The gentle slope allowed me to deviate from the standard two-story plus roof with a garage in the back, and to imagine a compact split-level house with an integrated carport. The compactness of the outer volume contrasts with the internal spaciousness. The walls, both outside and inside, are uniformly built in exposed concrete masonry, forming a solid shell.
The windows, in contrast, are in polished aluminum with color accents referring to the color scheme of nearby old farmhouses. In the interior, these materials are complemented with various elements in wood: the staggered wooden beam floors connected by a straight rubberwood staircase in the middle of the house, kitchen furniture, and some light walls in pinewood panels.
This house for a photographer and his family responds to the chaotic surroundings by establishing precise visual relationships with the obstructed landscape. On the exterior, cutouts, and perforations of varying sizes break the massiveness of the volume. Folding around the corners they connect the elevations like hinges, while carefully framing images of the surroundings and the countryside beyond.
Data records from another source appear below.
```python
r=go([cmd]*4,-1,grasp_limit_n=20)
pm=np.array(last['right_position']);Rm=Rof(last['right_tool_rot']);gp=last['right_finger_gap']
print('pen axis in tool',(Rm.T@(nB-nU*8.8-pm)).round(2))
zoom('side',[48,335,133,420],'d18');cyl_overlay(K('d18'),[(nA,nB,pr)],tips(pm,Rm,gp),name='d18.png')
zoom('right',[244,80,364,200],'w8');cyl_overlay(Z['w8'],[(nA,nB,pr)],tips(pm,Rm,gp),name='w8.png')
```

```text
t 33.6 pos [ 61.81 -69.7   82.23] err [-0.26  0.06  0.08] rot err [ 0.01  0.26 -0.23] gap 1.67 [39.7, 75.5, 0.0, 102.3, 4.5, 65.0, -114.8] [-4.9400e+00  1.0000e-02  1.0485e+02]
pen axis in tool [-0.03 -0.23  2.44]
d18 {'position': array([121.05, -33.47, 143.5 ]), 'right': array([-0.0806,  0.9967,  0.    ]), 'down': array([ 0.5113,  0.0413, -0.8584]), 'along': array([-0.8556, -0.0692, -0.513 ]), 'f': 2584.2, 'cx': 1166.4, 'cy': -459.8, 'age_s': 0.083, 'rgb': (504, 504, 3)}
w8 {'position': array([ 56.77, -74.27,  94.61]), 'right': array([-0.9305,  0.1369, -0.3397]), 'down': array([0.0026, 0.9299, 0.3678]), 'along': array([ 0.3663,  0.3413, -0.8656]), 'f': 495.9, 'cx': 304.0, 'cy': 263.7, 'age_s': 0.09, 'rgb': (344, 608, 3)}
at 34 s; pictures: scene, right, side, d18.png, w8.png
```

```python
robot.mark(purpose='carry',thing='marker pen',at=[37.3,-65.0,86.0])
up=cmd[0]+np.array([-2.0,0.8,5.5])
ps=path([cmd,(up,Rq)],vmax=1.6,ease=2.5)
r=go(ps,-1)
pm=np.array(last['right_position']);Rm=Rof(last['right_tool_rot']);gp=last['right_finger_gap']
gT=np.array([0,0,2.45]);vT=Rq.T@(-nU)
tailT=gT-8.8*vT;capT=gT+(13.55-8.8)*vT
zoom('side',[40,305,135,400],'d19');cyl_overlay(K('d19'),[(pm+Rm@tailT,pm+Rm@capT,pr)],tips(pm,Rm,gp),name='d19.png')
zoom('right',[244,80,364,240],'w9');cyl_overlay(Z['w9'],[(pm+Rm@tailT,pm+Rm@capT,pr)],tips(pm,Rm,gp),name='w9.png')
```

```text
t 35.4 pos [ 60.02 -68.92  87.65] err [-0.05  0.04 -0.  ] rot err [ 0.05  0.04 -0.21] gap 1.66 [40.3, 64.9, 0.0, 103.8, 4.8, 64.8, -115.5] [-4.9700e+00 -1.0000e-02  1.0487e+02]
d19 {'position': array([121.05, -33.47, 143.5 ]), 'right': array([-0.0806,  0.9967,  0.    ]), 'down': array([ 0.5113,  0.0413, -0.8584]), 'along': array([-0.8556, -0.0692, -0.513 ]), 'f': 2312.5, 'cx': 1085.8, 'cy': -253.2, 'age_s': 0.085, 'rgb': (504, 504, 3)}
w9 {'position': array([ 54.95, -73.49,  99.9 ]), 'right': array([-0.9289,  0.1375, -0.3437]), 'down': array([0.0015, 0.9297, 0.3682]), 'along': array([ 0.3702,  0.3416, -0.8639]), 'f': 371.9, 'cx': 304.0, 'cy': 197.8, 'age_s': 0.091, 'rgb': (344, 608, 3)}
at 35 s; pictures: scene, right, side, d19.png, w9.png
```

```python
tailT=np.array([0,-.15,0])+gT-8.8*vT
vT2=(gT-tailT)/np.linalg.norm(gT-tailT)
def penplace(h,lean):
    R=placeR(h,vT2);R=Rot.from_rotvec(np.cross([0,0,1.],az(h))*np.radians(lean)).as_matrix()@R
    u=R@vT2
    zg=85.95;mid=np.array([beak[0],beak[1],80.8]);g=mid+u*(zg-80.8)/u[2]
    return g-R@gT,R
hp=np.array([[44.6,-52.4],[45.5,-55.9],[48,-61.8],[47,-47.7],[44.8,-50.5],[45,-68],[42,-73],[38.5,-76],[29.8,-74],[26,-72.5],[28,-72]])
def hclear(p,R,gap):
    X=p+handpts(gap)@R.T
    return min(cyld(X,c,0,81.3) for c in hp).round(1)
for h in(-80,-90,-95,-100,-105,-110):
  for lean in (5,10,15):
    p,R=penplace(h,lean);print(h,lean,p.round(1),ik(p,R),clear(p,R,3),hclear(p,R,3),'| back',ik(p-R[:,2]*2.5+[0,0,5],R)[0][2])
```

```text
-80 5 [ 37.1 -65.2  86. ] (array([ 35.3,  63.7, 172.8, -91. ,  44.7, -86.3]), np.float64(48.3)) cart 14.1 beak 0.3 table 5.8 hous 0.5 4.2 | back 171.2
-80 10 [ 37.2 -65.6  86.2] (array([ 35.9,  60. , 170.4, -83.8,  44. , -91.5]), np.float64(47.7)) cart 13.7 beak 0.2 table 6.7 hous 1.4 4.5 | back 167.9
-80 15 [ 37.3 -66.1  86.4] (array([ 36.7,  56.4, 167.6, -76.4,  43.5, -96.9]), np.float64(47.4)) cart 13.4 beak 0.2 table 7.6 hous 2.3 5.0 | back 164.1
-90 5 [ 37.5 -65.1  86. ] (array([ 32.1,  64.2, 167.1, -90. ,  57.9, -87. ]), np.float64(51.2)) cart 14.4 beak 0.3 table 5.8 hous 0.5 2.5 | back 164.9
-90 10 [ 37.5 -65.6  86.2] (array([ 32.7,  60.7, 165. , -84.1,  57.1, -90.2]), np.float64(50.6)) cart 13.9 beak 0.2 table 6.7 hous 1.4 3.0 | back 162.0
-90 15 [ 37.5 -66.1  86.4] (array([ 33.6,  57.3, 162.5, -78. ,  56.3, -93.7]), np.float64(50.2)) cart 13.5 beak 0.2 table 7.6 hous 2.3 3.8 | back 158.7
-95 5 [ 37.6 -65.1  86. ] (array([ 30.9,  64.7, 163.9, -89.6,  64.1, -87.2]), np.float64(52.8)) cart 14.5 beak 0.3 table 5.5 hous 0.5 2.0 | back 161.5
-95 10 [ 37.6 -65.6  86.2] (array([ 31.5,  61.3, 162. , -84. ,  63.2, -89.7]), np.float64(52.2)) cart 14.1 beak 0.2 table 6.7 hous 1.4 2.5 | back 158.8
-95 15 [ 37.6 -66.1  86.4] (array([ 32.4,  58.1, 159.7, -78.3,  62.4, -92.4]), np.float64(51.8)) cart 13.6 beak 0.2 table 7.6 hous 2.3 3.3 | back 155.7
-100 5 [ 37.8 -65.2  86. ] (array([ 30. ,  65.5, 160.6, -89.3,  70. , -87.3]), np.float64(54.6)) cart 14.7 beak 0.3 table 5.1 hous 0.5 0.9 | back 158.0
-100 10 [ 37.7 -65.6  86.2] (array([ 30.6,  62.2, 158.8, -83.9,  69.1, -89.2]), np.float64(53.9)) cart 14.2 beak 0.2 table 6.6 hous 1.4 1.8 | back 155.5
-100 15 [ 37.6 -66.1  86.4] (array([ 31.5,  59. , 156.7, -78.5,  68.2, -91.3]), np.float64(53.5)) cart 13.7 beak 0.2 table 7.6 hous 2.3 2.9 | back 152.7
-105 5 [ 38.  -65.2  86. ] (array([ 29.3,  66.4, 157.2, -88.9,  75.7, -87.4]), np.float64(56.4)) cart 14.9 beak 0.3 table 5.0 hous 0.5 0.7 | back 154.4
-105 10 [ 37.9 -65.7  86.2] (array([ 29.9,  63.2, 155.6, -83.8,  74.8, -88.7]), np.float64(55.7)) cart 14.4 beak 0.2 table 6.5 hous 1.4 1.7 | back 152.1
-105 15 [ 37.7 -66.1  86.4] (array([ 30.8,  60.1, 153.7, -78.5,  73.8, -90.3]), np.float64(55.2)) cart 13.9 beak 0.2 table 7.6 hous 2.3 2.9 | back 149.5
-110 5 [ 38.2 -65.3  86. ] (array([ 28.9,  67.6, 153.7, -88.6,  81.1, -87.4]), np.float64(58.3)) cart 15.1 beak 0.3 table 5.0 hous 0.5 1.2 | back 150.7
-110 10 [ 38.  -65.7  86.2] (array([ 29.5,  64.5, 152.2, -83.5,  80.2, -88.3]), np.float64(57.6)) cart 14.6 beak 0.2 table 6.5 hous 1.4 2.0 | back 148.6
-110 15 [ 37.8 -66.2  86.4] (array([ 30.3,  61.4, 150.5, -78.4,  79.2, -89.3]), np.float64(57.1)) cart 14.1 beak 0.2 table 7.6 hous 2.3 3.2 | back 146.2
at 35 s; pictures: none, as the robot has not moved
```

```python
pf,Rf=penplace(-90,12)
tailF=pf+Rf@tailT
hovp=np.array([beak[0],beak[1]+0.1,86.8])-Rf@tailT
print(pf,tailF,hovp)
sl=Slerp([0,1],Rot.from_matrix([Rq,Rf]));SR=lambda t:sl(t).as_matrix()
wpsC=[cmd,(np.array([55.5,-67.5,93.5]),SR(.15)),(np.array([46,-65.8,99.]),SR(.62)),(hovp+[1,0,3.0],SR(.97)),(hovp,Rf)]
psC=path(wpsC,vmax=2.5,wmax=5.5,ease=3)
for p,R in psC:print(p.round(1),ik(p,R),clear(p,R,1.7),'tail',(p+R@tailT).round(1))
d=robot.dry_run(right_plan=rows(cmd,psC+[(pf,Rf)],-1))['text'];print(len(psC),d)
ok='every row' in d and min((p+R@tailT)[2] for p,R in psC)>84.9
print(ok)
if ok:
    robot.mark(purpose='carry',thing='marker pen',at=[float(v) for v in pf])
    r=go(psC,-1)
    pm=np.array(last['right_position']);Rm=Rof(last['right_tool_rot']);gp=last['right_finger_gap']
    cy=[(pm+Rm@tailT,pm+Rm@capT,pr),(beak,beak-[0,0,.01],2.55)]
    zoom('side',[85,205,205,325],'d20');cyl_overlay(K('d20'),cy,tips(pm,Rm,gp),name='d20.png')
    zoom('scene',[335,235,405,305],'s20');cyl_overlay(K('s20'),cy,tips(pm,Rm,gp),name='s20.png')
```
This theme of hide and seek continues in the interior, where the alternating floors and staircase walls with varying openings create surprising relationships between spaces. As a result, the living spaces smoothly flow into one another, and in the evening guide the sunlight from the street through the house to the garden-side dining area. The double-height living room, a distant reminder of a windmill's hold, becomes the house's natural epicenter.